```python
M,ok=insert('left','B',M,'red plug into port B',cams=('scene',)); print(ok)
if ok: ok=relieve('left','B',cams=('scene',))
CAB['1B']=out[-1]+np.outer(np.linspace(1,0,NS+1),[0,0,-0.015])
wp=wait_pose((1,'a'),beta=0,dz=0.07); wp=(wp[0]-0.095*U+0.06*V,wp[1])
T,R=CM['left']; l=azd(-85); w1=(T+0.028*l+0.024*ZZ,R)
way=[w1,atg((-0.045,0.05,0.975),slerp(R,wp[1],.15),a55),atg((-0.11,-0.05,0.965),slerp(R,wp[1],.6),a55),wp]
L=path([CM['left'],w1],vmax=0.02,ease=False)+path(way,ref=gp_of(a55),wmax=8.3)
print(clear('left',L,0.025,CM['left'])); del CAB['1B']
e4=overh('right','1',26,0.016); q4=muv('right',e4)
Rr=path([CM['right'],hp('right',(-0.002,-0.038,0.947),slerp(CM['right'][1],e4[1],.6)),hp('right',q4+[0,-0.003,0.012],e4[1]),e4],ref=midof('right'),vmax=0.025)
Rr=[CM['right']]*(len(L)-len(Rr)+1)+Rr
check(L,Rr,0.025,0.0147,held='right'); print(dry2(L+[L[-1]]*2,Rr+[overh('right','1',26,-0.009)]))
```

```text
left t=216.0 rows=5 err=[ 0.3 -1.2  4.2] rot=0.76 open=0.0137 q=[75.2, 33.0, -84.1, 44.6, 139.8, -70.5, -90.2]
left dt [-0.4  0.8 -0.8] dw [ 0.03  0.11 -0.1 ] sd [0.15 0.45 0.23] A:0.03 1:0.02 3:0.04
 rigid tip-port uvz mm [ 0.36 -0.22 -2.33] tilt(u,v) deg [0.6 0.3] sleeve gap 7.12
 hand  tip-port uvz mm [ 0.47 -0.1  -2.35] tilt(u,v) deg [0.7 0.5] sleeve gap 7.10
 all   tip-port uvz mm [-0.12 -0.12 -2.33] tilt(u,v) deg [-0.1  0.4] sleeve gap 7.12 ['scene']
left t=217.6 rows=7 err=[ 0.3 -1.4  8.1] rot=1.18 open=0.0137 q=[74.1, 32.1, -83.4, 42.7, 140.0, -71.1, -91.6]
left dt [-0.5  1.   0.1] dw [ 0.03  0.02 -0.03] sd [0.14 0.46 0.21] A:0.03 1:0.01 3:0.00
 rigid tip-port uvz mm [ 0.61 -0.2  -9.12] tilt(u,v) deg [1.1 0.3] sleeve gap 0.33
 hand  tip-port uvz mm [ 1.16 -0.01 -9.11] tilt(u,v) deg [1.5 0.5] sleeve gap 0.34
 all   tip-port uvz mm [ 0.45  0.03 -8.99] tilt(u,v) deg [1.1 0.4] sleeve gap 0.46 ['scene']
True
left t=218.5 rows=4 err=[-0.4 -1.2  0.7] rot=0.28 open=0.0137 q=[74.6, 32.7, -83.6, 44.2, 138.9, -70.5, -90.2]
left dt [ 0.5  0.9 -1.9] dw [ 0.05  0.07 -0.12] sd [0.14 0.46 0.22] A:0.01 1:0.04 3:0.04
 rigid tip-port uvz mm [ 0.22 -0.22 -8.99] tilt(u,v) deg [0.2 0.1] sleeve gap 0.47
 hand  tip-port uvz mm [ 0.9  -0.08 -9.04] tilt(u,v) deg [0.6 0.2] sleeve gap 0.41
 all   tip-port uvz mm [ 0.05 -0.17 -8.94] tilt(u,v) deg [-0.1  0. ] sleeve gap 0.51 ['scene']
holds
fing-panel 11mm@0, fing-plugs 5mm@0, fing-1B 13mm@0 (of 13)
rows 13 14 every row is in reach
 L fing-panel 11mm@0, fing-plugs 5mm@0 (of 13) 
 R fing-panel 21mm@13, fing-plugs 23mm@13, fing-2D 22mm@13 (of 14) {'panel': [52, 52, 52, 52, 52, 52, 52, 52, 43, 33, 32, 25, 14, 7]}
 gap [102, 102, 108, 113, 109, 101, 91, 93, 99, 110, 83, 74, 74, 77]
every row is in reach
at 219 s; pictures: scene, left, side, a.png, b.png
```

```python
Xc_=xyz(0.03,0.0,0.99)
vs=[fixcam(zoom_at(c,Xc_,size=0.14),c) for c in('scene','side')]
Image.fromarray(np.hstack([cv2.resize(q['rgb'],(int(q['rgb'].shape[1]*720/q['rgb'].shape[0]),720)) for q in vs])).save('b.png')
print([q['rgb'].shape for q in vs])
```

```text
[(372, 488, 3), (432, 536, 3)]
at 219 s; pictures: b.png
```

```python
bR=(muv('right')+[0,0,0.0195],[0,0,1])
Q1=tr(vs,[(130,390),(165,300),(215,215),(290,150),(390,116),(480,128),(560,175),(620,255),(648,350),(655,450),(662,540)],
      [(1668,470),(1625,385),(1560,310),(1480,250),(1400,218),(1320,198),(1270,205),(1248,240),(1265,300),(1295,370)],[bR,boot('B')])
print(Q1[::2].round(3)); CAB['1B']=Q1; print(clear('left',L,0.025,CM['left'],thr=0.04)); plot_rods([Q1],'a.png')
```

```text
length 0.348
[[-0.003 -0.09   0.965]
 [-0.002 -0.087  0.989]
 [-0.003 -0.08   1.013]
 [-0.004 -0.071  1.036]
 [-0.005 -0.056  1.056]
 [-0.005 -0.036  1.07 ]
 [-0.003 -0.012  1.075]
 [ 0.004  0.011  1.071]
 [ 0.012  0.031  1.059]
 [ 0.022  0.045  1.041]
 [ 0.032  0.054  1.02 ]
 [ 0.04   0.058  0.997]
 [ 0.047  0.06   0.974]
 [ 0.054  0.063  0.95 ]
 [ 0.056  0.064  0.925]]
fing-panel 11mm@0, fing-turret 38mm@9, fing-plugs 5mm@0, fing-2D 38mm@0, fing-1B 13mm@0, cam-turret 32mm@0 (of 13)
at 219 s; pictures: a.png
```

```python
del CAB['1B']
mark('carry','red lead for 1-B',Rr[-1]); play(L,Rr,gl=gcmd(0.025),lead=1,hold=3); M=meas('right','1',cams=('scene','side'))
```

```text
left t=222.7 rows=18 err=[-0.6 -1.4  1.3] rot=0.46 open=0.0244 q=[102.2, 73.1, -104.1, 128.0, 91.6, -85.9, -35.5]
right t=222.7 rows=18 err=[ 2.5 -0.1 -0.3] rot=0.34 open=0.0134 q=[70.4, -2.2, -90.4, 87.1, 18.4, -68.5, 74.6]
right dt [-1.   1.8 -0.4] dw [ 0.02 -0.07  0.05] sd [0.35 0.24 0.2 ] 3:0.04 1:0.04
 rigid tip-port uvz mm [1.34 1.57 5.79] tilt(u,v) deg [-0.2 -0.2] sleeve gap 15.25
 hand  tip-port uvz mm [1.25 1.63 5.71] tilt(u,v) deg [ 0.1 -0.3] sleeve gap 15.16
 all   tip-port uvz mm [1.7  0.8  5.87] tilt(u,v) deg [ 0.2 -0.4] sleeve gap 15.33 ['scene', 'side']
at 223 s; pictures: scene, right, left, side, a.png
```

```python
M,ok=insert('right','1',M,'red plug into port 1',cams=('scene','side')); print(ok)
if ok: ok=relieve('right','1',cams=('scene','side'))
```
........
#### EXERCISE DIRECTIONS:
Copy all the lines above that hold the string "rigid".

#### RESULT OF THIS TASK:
 rigid tip-port uvz mm [ 0.36 -0.22 -2.33] tilt(u,v) deg [0.6 0.3] sleeve gap 7.12
 rigid tip-port uvz mm [ 0.61 -0.2  -9.12] tilt(u,v) deg [1.1 0.3] sleeve gap 0.33
 rigid tip-port uvz mm [ 0.22 -0.22 -8.99] tilt(u,v) deg [0.2 0.1] sleeve gap 0.47
 rigid tip-port uvz mm [1.34 1.57 5.79] tilt(u,v) deg [-0.2 -0.2] sleeve gap 15.25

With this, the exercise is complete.